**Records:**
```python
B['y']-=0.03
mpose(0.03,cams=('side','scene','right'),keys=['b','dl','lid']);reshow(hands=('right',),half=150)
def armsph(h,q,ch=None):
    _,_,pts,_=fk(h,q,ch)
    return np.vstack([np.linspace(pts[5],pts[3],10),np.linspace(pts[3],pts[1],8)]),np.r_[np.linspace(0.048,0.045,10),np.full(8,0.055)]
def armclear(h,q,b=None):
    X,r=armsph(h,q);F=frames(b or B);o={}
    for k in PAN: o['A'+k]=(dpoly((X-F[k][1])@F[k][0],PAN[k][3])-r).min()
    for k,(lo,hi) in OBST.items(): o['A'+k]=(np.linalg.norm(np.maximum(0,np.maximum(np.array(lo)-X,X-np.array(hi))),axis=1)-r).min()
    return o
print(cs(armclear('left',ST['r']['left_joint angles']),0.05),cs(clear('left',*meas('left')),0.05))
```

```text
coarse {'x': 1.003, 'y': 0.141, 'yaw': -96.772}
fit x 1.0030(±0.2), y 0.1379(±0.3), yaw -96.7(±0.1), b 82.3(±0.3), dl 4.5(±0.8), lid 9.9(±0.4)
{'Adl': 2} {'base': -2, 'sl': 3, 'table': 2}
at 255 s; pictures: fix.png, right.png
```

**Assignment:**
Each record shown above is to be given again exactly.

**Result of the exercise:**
```python
B['y']-=0.03
mpose(0.03,cams=('side','scene','right'),keys=['b','dl','lid']);reshow(hands=('right',),half=150)
def armsph(h,q,ch=None):
    _,_,pts,_=fk(h,q,ch)
    return np.vstack([np.linspace(pts[5],pts[3],10),np.linspace(pts[3],pts[1],8)]),np.r_[np.linspace(0.048,0.045,10),np.full(8,0.055)]
def armclear(h,q,b=None):
    X,r=armsph(h,q);F=frames(b or B);o={}
    for k in PAN: o['A'+k]=(dpoly((X-F[k][1])@F[k][0],PAN[k][3])-r).min()
    for k,(lo,hi) in OBST.items(): o['A'+k]=(np.linalg.norm(np.maximum(0,np.maximum(np.array(lo)-X,X-np.array(hi))),axis=1)-r).min()
    return o
print(cs(armclear('left',ST['r']['left_joint angles']),0.05),cs(clear('left',*meas('left')),0.05))
```

```text
coarse {'x': 1.003, 'y': 0.141, 'yaw': -96.772}
fit x 1.0030(±0.2), y 0.1379(±0.3), yaw -96.7(±0.1), b 82.3(±0.3), dl 4.5(±0.8), lid 9.9(±0.4)
{'Adl': 2} {'base': -2, 'sl': 3, 'table': 2}
at 255 s; pictures: fix.png, right.png
```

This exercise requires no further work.